Guerrero v. Halliburton Energy Services, Inc.

231 F. Supp. 3d 797, 2017 U.S. Dist. LEXIS 15738, 2017 WL 1255777
CourtDistrict Court, E.D. California
DecidedFebruary 3, 2017
DocketCase No. 1:16-CV-1300-LJO-JLT
StatusPublished
Cited by14 cases

This text of 231 F. Supp. 3d 797 (Guerrero v. Halliburton Energy Services, Inc.) is published on Counsel Stack Legal Research, covering District Court, E.D. California primary law. Counsel Stack provides free access to over 12 million legal documents including statutes, case law, regulations, and constitutions.

Bluebook
Guerrero v. Halliburton Energy Services, Inc., 231 F. Supp. 3d 797, 2017 U.S. Dist. LEXIS 15738, 2017 WL 1255777 (E.D. Cal. 2017).

Opinion

[800]*800MEMORANDUM DECISION AND ORDER RE DEFENDANT’S MOTION TO DISMISS AND/OR STRIKE

(ECF No. 13)

Lawrence J. O’Neill, UNITED STATES CHIEF DISTRICT JUDGE

This is a putative class action lawsuit brought by Plaintiff Luis Guerrero, who was formerly employed by Defendant Halliburton Energy Services, Inc. as a “a nonexempt truck worker, industrial worker, industrial truck driver, industrial vehicle driver, industrial, worker and/or any similar job designation,” on behalf of himself and similarly situated individuals, against Defendant and Does 1-100, inclusive (collectively, “Defendants”). ECF No. 1-1 (“Complaint”). Plaintiff alleges that Defendants violated provisions of the California Labor Code (“CLC”), Business and Professions Code (“CBPC”), and several of the Industrial Welfare Commission’s Wage Orders for at least four years prior to the 2016 filing of this action and continuing to the present. Id.

Defendant first moved to dismiss and/or strike the Complaint on September 9, 2016. ECF No. 4. The Court granted in part and denied in part Defendant’s motion, and granted Plaintiff leave to amend. ECF No. 10.

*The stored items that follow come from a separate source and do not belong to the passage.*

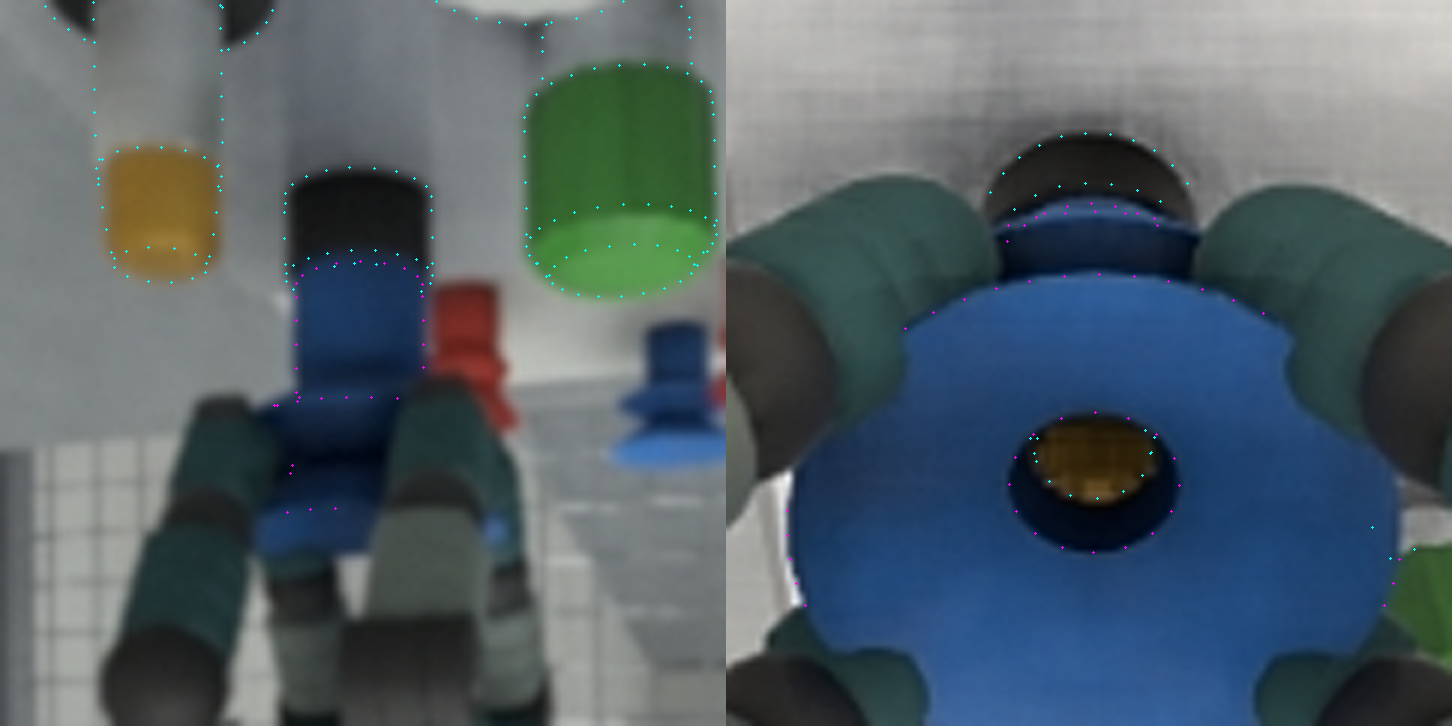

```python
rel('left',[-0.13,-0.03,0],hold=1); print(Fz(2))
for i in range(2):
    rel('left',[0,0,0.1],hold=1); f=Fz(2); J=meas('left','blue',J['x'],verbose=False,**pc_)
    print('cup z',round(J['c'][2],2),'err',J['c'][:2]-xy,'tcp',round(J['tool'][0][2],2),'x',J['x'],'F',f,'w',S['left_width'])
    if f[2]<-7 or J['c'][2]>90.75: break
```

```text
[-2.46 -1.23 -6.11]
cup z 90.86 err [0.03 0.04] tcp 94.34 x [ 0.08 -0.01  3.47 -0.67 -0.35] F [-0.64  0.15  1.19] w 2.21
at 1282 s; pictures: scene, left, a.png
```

Plaintiff filed his First Amended Complaint (“FAC”) on November 22, 2016, setting forth the following causes of action: (1) failure to pay wages owed for all hours worked in violation of CLC § 1197.1, items 1 and 4(b) of Industrial Wage Commission Wage Order (‘Wage Order”) 9-2001 (codified at 8 C.C.R. § 11090) and the California Supreme Court’s decision in Morillion v. Royal Packing Co. (2000), 22 Cal.4th 575, 94 Cal.Rptr.2d 3, 995 P.2d 139; (2) failure to pay overtime wages when employees worked over eight hours per day or forty hours per week, in violation of item 3(A) of Wage Order 9-2001; (3) failure to provide meal periods or compensation in lieu thereof, in violation of CLC §§ 226.7 & 512; (4) failure to authorize and permit rest periods, in violation of CLC § 226.7, Wage Order Nos. 9-1998, 9-2000, 9-2001(12); (5) failure to pay all wages due at the time of termination from employment, in violation of CLC §§ 201-203; and (6) “violation of unfair competition law,” in violation of CBPC § 17200, et seq., commonly known as California’s Unfair Competition Law (“UCL”). ECF No. 12 ¶¶ 85-172.

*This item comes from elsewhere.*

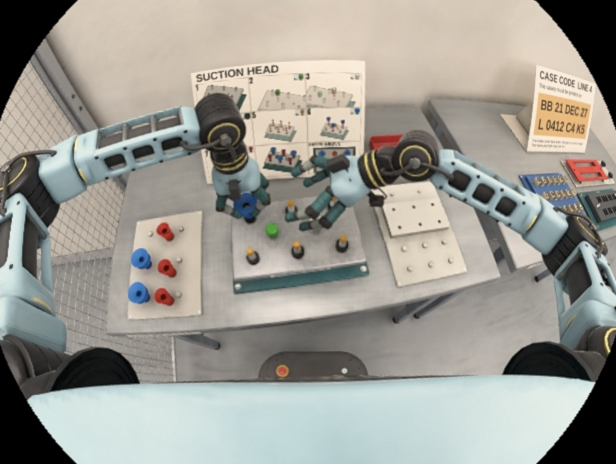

Defendant now moves to dismiss Plaintiffs second, third, fourth, and sixth causes of action for failure to state a claim pursuant to Federal Rule of Civil Procedure 12(b)(6)1, and to strike some of the prayers for relief in the FAC pursuant to Rule 12(f).2 ECF No. 13. Plaintiff filed his opposition (ECF No. 15) and Defendant replied (ECF No. 17). This matter is appropriate for resolution without oral argument. See E.D. Cal. L.R. 230(g).

Having reviewed the record and the parties’ briefing in light of the relevant law, the Court GRANTS IN PART and DENIES IN PART Defendant’s motion.

[801]*801LEGAL STANDARD

I. Rule 12(b)(6)

A motion to dismiss pursuant to Rule 12(b)(6) is a challenge to the sufficiency of the allegations set forth in the complaint. Dismissal under Rule 12(b)(6) is proper where there is either a “lack of a cognizable legal theory” or “the absence of sufficient facts alleged under a cognizable legal theory.” Balistreri v. Pacifica Police Dept., 901 F.2d 696, 699 (9th Cir. 1990). In considering a motion to dismiss for failure to state a claim, the court generally accepts as true the allegations in the complaint, construes the pleading in the light most favorable to the party opposing the motion, and resolves all doubts in the pleader’s favor. Lazy Y. Ranch Ltd. v. Behrens, 546 F.3d 580, 588 (9th Cir. 2008).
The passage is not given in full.